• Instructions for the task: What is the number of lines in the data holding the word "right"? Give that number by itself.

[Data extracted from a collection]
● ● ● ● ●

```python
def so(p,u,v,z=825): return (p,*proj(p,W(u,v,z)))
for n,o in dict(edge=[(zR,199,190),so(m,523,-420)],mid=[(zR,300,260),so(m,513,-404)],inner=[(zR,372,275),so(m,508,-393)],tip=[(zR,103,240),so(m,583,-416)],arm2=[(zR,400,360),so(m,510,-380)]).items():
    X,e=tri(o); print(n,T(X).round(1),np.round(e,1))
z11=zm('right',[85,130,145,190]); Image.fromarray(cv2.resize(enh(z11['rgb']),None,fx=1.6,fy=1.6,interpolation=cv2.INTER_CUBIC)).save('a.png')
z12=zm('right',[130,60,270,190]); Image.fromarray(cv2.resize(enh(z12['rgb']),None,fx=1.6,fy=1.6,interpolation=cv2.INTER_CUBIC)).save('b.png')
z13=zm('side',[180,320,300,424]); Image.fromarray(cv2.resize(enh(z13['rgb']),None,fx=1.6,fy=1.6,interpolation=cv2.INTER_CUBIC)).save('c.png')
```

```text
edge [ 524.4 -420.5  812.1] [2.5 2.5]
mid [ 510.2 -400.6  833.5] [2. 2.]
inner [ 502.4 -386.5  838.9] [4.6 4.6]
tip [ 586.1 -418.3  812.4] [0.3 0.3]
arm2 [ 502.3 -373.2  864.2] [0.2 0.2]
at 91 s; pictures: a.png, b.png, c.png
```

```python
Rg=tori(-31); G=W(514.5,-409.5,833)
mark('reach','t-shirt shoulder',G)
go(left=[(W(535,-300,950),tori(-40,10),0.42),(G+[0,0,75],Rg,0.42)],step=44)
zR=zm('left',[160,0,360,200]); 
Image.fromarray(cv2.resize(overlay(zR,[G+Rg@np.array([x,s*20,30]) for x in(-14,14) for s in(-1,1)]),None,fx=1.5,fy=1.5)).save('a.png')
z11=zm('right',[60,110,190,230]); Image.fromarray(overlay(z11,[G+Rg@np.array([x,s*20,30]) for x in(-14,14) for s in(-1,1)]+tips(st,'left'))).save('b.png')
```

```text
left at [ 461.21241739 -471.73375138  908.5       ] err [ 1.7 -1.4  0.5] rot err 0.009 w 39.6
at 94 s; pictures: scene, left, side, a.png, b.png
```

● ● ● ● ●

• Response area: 3